= The Book of the Dead (poem) =

1938 poem by Muriel Rukeyser

The Book of the Dead is a long narrative poem written by Muriel Rukeyser, appearing in her collection US 1. Published in 1938, the poem deals with the Hawks Nest Tunnel disaster (also known as the Gauley Tunnel Tragedy) in which predominantly poor, migrant mine workers in Gauley Bridge, West Virginia, were afflicted by the occupational mining disease silicosis.

Over the course of twenty poems, beginning with "The Road" and ending with "The Book of the Dead," Rukeyser takes her readers on a journey into the disaster. The poem mixes and intersperses, in a modernist and documentary manner, testimony from the disaster, lines from the ancient Egyptian Book of the Dead, and lines from the Biblical story of Absalom. The title emerges from the Egyptian text, with Rukeyser quoting or referencing the ancient work throughout.

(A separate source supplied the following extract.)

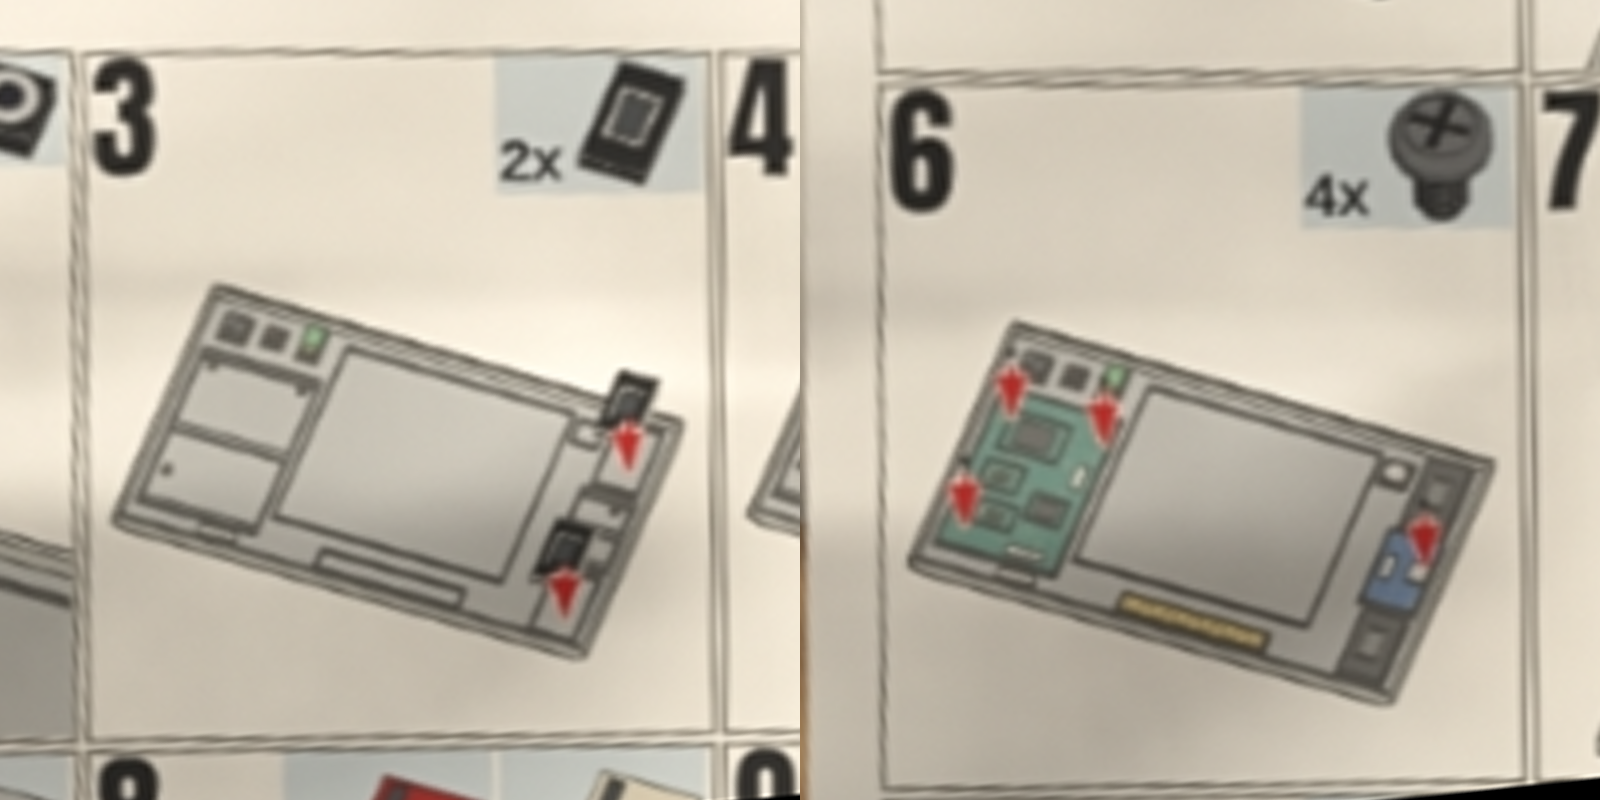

There were various other influences on Rukeyser's poem; a key influence was "The Waste Land" by T. S. Eliot.

As part of her experiential research for the poem, Rukeyser visited Gauley Bridge with Nancy Naumburg in 1936.

Since its publication in 1938, The Book of the Dead has helped establish Rukeyser as an important twentieth century poet. It is a key example of the 1930s and 1940s tradition of documentary poetry and poetics, a tradition which documentary poetics practitioner Mark Nowak describes as "lefter-than-liberal."